The future dystopia, in a world running low on resources, involves guarded compounds of these folks catered to by a small group of serviceable slaves.
This is the logical outcome of the policies they are pursuing and it is why no dissenting views are allowed to reach "the masses" through media conglomeration (they are bedeviled by the internet and are seeking to reign it in), why they are constructing a global police state, a massive prison system.
In previous times there were conciliations to the lower and middle classes here in the US (taking the forms of "social programs") but now that the spout is running dry they need to get it all, damn the torpedos, full speed ahead!
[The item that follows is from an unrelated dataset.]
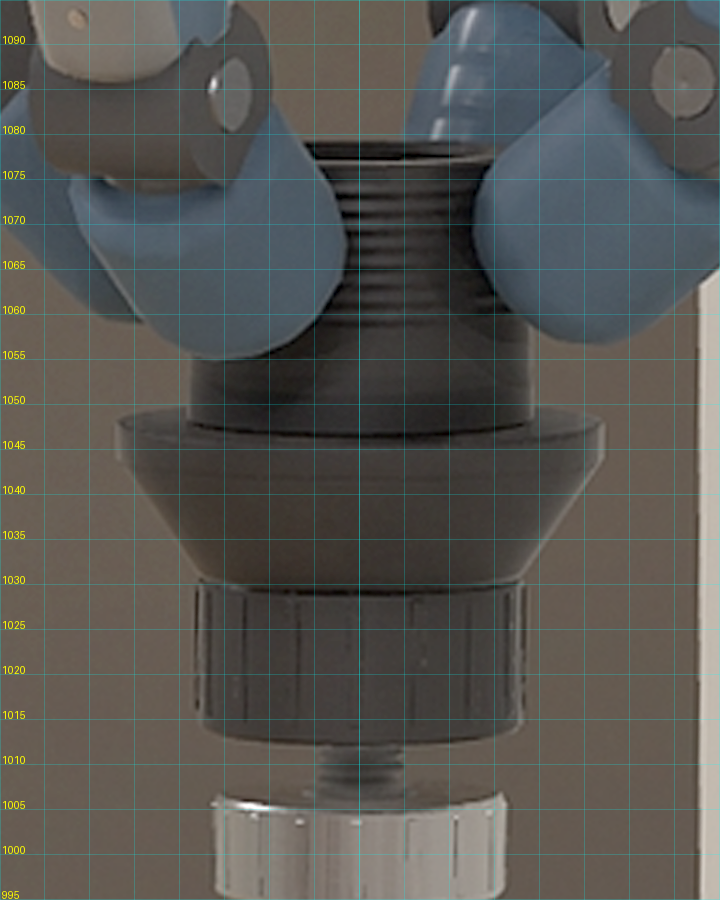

So events and crises are staged (like 9-11, "war on terrorism", etc) in order to control the narrative and the minds of the people through memes of fear, and to create fake demons to try and divert attention away from the REAL pick-pockets.
All is pretty much looted in the US and all they have left is a bloated military and a shell-game financial scam system. They are losing the current military endeavor in Iraq to a group of "insurgents" many of whom learned their trades during the Iran-Iraq war in the early 1980's when they were being trained and supported by the US.
It's all so transparent and tiresome. Utterly and nakedly criminal. There ain't no future to it. It's not what we hairless monkeys are created for, me thinks.
They will implement this unless one way or another we stop them.